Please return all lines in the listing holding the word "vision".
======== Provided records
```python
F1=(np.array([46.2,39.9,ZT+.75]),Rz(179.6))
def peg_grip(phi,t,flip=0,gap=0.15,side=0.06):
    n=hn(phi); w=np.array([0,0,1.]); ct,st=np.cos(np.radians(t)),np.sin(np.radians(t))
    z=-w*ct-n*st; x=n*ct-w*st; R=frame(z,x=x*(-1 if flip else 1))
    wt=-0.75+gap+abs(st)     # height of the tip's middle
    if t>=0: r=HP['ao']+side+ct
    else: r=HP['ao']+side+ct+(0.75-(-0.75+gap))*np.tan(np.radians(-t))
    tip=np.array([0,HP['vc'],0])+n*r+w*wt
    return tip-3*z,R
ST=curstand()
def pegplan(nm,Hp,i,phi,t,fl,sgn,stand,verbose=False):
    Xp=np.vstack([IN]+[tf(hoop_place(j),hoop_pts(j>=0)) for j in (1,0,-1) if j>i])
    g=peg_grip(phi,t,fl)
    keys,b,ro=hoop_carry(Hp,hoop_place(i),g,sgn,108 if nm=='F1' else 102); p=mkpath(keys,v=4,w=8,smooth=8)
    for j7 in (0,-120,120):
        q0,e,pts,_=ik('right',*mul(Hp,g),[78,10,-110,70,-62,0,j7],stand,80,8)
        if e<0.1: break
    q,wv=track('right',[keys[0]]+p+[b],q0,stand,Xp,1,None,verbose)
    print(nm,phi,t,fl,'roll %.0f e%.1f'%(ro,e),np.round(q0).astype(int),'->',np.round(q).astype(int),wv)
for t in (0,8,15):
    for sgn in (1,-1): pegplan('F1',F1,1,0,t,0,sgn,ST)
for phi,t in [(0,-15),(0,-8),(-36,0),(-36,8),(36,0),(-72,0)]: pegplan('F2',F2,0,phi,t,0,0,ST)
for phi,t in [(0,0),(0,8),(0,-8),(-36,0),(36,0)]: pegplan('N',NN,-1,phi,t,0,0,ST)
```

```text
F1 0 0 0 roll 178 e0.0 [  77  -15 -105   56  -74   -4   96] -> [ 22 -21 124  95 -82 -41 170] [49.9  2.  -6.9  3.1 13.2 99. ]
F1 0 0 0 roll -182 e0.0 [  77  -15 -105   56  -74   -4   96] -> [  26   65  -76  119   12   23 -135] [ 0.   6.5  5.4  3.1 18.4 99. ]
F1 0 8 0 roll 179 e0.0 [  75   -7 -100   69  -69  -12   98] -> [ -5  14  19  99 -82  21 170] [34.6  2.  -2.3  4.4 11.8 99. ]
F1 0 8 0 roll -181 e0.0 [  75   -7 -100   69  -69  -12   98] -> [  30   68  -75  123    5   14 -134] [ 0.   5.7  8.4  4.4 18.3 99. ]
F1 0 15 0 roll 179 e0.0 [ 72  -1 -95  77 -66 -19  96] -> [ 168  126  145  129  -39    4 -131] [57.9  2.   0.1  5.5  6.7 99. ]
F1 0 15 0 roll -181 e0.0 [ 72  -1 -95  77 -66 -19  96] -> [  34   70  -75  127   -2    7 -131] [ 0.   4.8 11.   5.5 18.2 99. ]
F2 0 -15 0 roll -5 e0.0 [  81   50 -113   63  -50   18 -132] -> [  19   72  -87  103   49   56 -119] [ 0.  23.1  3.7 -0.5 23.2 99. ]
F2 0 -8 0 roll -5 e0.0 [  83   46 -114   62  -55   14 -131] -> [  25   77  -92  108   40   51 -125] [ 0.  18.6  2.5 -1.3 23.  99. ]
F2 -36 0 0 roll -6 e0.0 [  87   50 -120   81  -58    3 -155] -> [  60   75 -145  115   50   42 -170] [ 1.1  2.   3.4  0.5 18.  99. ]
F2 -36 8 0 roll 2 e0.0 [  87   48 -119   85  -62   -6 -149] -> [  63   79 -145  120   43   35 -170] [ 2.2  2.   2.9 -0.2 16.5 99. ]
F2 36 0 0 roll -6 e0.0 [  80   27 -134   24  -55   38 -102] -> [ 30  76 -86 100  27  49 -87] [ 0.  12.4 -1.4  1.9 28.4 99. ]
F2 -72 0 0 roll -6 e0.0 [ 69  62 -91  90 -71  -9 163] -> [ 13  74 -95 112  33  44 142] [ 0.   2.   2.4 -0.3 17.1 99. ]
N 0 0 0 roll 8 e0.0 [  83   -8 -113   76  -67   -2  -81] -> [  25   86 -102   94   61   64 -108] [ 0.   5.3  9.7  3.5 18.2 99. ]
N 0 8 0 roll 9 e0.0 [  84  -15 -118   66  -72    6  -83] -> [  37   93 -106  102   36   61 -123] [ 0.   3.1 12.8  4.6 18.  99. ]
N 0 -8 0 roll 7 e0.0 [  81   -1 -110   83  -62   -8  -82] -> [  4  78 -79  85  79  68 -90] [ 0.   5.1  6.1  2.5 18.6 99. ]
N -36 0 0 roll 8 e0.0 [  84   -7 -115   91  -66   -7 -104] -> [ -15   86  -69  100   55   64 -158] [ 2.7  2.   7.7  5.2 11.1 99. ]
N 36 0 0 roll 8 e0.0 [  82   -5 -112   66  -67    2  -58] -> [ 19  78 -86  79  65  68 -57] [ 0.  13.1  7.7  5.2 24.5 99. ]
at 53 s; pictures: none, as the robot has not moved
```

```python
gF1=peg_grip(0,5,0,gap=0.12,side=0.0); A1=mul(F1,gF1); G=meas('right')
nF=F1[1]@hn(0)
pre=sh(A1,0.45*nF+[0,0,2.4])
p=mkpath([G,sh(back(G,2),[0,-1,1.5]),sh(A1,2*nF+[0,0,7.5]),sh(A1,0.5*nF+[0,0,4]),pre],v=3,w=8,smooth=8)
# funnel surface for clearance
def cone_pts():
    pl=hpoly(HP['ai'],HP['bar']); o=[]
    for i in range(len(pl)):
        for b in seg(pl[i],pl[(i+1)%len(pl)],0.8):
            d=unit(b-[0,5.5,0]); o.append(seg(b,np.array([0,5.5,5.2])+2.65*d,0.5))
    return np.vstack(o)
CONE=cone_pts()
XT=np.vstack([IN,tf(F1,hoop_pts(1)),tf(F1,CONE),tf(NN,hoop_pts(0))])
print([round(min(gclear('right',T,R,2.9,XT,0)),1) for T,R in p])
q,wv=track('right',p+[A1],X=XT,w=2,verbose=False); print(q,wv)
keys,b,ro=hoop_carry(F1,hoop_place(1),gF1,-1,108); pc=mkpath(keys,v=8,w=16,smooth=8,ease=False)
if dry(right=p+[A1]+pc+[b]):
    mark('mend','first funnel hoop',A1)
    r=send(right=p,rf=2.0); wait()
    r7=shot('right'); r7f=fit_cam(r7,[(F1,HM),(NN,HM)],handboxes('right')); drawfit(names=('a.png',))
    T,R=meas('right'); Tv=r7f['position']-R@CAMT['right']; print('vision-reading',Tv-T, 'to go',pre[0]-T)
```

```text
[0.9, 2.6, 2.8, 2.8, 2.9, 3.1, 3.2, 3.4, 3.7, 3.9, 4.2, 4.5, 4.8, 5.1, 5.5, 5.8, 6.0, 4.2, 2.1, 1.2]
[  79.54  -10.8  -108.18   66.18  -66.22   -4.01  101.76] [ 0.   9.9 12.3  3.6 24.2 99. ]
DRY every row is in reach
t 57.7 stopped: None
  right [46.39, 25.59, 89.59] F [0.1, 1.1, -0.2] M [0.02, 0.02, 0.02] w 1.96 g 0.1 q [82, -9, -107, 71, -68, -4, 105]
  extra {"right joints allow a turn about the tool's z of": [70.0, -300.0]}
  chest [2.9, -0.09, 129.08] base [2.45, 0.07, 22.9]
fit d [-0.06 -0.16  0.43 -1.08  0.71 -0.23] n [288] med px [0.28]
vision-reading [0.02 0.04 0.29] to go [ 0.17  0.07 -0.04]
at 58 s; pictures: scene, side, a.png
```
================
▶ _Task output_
    T,R=meas('right'); Tv=r7f['position']-R@CAMT['right']; print('vision-reading',Tv-T, 'to go',pre[0]-T)
vision-reading [0.02 0.04 0.29] to go [ 0.17  0.07 -0.04]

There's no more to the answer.